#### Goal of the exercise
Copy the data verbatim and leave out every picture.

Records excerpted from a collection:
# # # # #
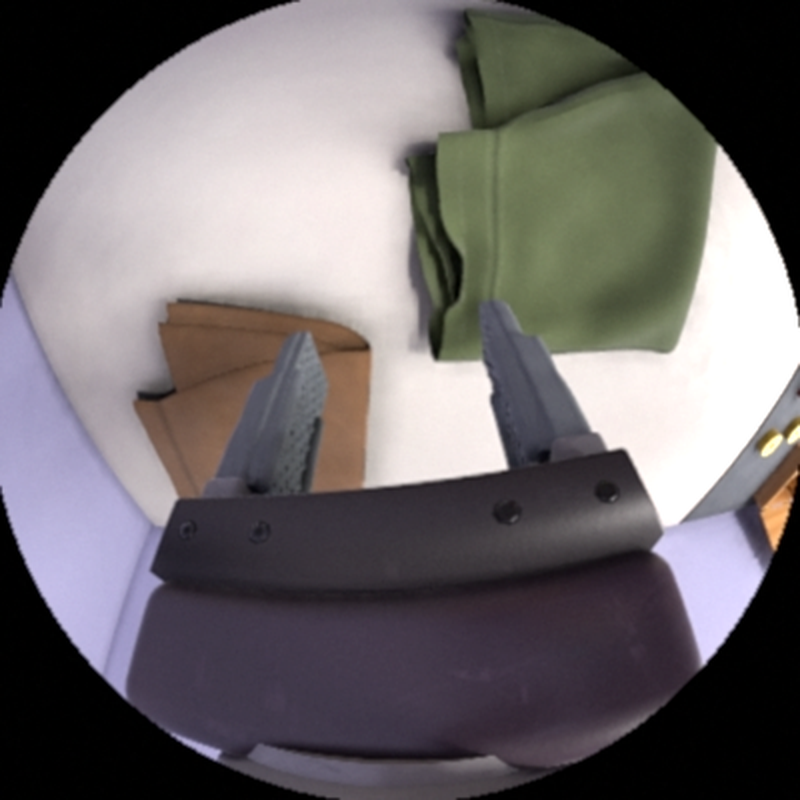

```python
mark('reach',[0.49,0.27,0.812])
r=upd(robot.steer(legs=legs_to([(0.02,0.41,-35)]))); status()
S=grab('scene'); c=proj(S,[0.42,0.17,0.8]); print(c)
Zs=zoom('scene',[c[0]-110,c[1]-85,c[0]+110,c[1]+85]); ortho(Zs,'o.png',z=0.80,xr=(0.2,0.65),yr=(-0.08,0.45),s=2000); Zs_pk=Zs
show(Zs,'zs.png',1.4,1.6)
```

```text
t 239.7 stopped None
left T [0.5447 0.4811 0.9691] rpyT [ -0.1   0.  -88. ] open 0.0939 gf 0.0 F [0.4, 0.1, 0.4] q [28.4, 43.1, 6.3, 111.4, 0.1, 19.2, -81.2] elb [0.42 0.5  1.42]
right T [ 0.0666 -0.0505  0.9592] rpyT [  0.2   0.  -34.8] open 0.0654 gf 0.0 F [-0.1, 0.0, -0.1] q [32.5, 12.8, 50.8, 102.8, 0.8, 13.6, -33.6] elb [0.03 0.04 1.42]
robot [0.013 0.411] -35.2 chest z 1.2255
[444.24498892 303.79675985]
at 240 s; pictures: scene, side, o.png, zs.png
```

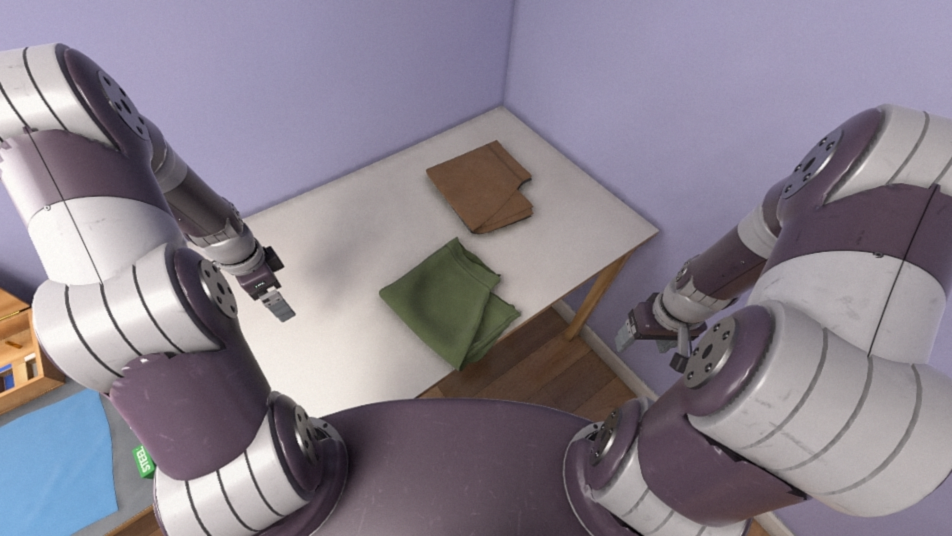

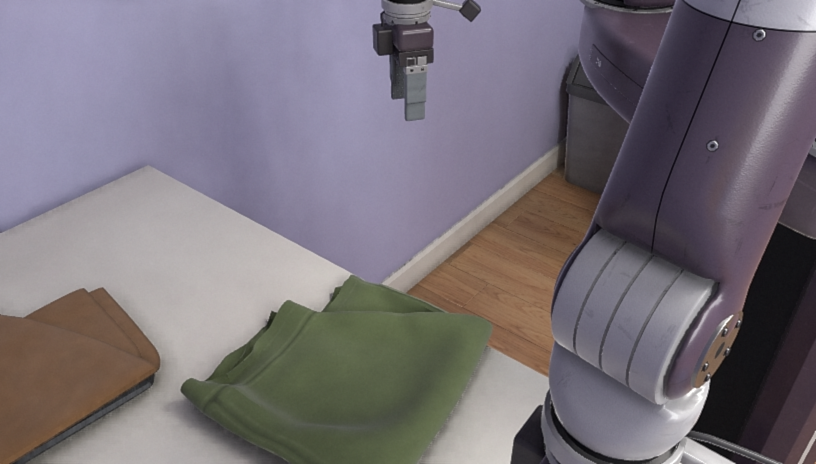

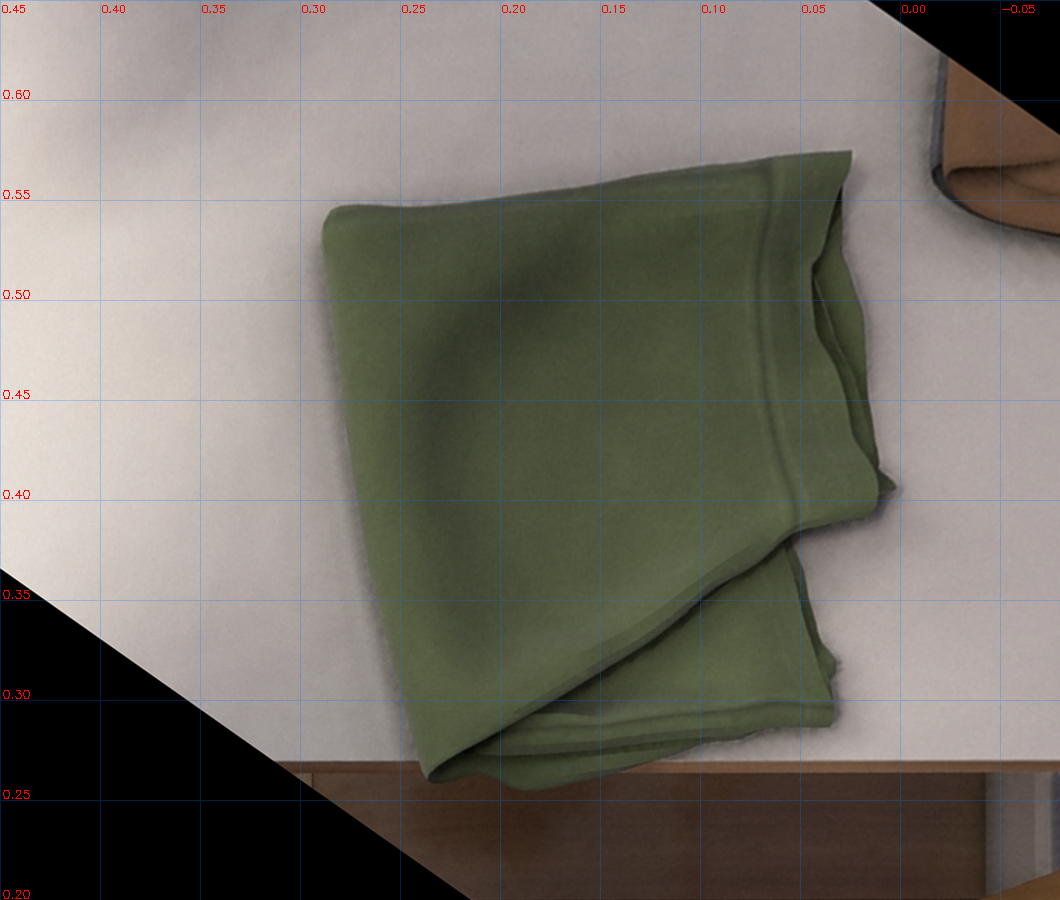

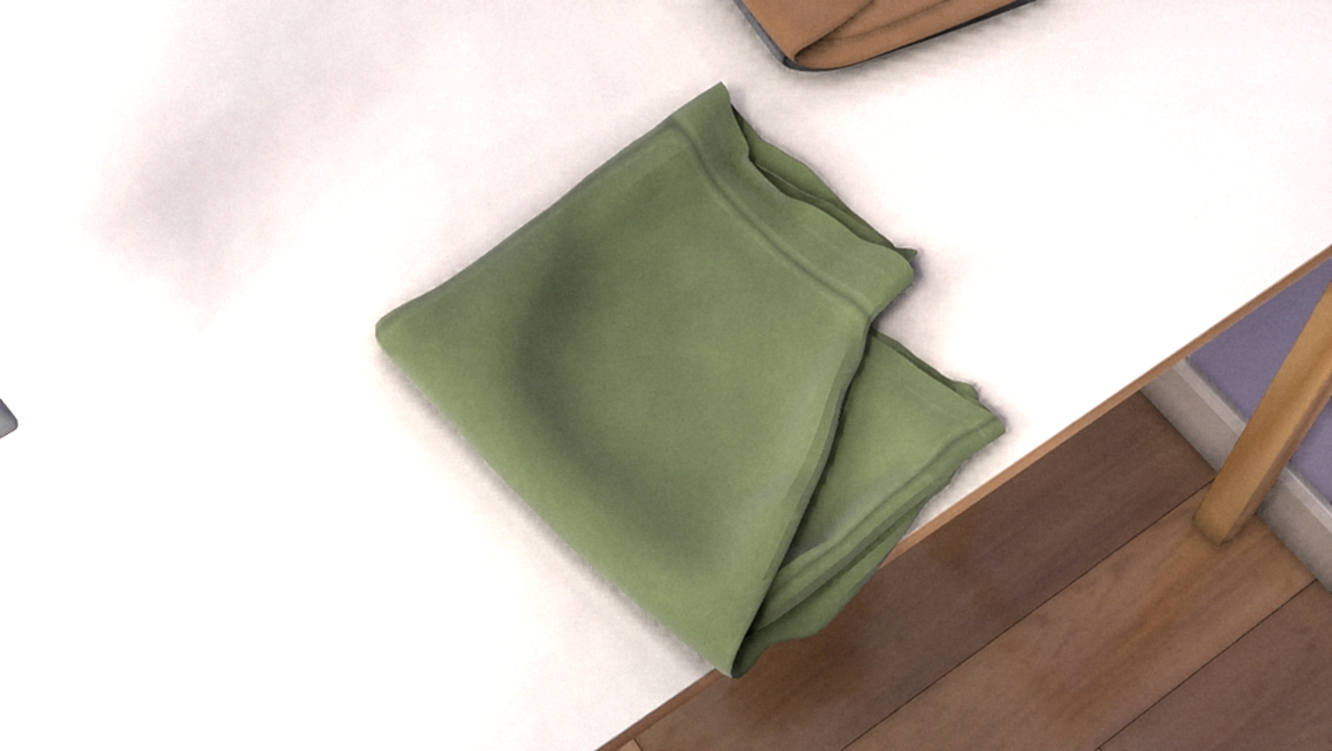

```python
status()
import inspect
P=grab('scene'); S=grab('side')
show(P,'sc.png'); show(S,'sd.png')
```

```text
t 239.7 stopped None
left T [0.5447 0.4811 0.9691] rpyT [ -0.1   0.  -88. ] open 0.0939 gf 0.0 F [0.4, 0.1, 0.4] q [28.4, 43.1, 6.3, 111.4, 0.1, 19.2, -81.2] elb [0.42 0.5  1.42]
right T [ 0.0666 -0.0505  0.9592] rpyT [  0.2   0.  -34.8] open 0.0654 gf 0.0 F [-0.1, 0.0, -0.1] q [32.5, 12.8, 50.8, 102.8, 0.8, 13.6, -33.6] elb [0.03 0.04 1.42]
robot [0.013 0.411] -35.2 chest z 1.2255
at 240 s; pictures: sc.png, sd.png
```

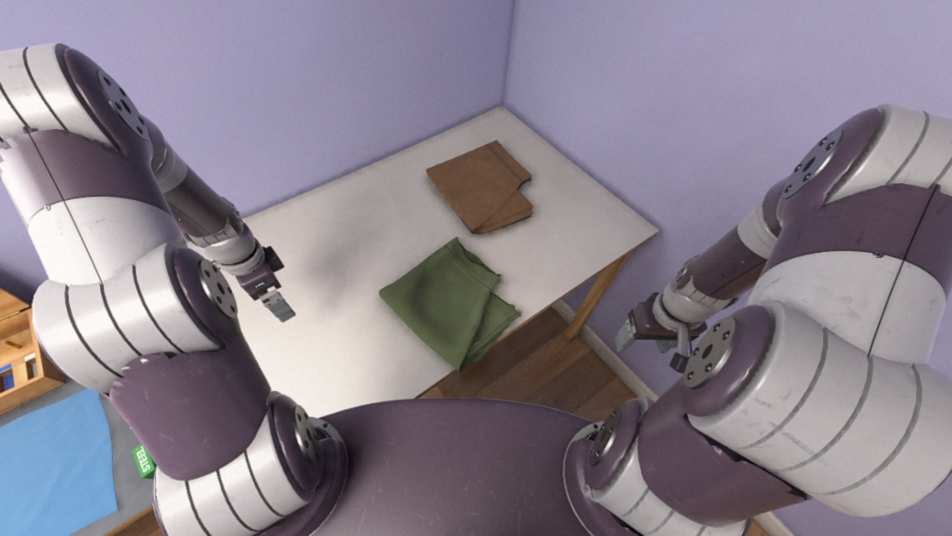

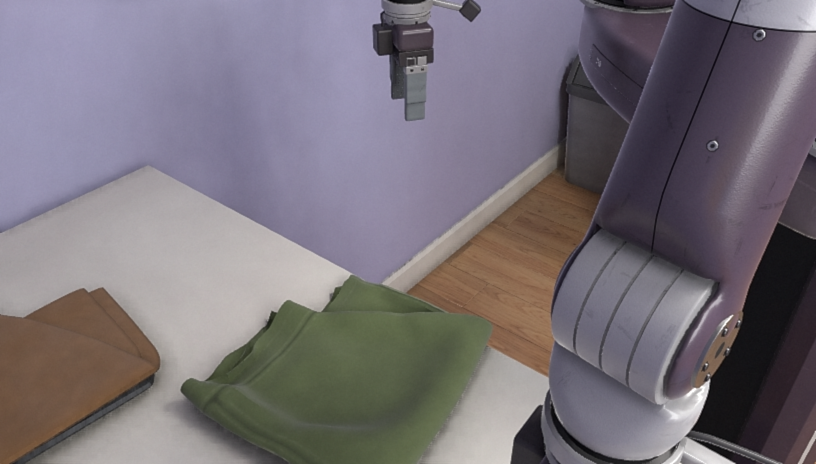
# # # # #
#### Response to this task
```python
mark('reach',[0.49,0.27,0.812])
r=upd(robot.steer(legs=legs_to([(0.02,0.41,-35)]))); status()
S=grab('scene'); c=proj(S,[0.42,0.17,0.8]); print(c)
Zs=zoom('scene',[c[0]-110,c[1]-85,c[0]+110,c[1]+85]); ortho(Zs,'o.png',z=0.80,xr=(0.2,0.65),yr=(-0.08,0.45),s=2000); Zs_pk=Zs
show(Zs,'zs.png',1.4,1.6)
```

```text
t 239.7 stopped None
left T [0.5447 0.4811 0.9691] rpyT [ -0.1   0.  -88. ] open 0.0939 gf 0.0 F [0.4, 0.1, 0.4] q [28.4, 43.1, 6.3, 111.4, 0.1, 19.2, -81.2] elb [0.42 0.5  1.42]
right T [ 0.0666 -0.0505  0.9592] rpyT [  0.2   0.  -34.8] open 0.0654 gf 0.0 F [-0.1, 0.0, -0.1] q [32.5, 12.8, 50.8, 102.8, 0.8, 13.6, -33.6] elb [0.03 0.04 1.42]
robot [0.013 0.411] -35.2 chest z 1.2255
[444.24498892 303.79675985]
at 240 s; pictures: scene, side, o.png, zs.png
```





```python
status()
import inspect
P=grab('scene'); S=grab('side')
show(P,'sc.png'); show(S,'sd.png')
```

```text
t 239.7 stopped None
left T [0.5447 0.4811 0.9691] rpyT [ -0.1   0.  -88. ] open 0.0939 gf 0.0 F [0.4, 0.1, 0.4] q [28.4, 43.1, 6.3, 111.4, 0.1, 19.2, -81.2] elb [0.42 0.5  1.42]
right T [ 0.0666 -0.0505  0.9592] rpyT [  0.2   0.  -34.8] open 0.0654 gf 0.0 F [-0.1, 0.0, -0.1] q [32.5, 12.8, 50.8, 102.8, 0.8, 13.6, -33.6] elb [0.03 0.04 1.42]
robot [0.013 0.411] -35.2 chest z 1.2255
at 240 s; pictures: sc.png, sd.png
```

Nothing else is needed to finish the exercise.